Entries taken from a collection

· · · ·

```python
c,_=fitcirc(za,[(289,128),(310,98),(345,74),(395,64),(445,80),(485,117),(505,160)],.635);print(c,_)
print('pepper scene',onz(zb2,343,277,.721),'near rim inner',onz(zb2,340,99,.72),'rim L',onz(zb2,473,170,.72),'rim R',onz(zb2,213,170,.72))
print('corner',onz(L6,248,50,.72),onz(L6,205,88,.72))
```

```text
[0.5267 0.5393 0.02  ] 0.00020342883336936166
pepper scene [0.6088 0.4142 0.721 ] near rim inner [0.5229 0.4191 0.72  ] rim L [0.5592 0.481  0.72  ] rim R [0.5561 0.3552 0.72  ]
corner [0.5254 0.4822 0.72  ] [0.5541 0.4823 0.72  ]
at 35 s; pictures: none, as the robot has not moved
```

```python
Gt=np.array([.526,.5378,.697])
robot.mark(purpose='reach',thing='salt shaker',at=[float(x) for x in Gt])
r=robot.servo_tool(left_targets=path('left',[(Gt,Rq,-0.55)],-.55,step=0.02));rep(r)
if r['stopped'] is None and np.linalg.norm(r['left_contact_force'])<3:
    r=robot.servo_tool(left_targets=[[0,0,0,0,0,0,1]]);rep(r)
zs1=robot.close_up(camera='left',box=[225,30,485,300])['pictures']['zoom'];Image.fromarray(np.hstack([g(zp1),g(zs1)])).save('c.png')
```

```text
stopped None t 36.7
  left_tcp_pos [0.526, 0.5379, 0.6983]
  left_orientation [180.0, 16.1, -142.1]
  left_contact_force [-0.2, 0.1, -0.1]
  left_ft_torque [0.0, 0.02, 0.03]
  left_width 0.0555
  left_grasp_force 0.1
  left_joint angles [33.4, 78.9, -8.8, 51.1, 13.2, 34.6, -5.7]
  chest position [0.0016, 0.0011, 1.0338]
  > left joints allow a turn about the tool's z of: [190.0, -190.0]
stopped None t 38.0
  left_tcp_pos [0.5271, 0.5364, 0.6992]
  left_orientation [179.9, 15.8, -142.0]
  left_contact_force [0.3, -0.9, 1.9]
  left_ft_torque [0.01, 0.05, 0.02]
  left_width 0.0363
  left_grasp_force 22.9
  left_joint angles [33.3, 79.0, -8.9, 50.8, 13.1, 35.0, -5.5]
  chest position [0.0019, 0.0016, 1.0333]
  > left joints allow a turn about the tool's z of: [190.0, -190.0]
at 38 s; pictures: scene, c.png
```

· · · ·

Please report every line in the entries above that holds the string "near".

print('pepper scene',onz(zb2,343,277,.721),'near rim inner',onz(zb2,340,99,.72),'rim L',onz(zb2,473,170,.72),'rim R',onz(zb2,213,170,.72))
pepper scene [0.6088 0.4142 0.721 ] near rim inner [0.5229 0.4191 0.72  ] rim L [0.5592 0.481  0.72  ] rim R [0.5561 0.3552 0.72  ]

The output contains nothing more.